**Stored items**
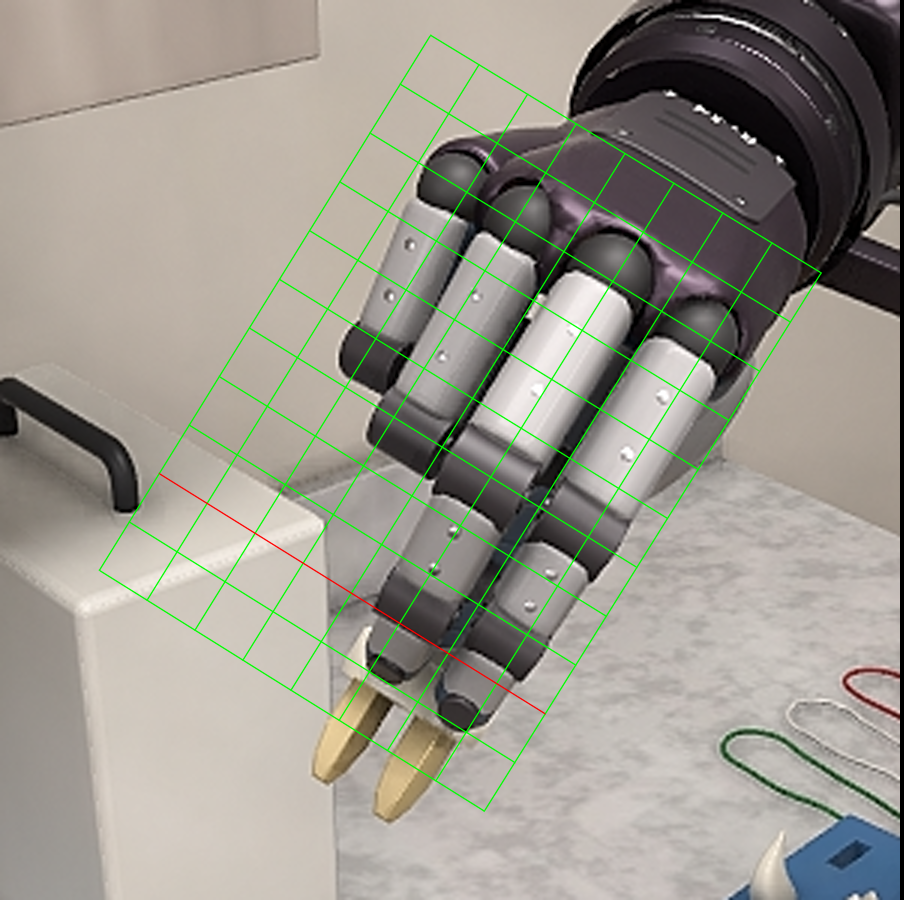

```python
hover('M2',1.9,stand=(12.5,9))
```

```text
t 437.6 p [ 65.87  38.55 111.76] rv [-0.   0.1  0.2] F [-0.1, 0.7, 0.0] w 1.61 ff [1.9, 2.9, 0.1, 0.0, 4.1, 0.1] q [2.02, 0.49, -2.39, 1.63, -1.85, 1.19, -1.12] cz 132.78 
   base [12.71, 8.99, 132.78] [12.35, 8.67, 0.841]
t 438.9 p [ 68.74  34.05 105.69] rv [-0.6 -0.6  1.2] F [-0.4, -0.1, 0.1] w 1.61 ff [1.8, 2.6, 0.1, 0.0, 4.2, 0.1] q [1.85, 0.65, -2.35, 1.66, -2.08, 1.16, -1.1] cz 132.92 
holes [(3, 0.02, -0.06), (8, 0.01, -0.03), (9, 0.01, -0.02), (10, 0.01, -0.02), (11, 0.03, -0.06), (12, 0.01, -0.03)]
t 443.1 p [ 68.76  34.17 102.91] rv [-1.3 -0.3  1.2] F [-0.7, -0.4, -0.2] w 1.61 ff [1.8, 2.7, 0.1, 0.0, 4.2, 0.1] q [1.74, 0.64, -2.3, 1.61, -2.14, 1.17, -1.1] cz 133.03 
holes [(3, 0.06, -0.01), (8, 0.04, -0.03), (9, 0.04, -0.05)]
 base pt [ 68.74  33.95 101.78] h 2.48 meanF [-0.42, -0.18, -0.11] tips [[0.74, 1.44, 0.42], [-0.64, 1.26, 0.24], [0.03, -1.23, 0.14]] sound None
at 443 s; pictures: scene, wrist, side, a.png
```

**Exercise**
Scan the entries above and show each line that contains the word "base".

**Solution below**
   base [12.71, 8.99, 132.78] [12.35, 8.67, 0.841]
 base pt [ 68.74  33.95 101.78] h 2.48 meanF [-0.42, -0.18, -0.11] tips [[0.74, 1.44, 0.42], [-0.64, 1.26, 0.24], [0.03, -1.23, 0.14]] sound None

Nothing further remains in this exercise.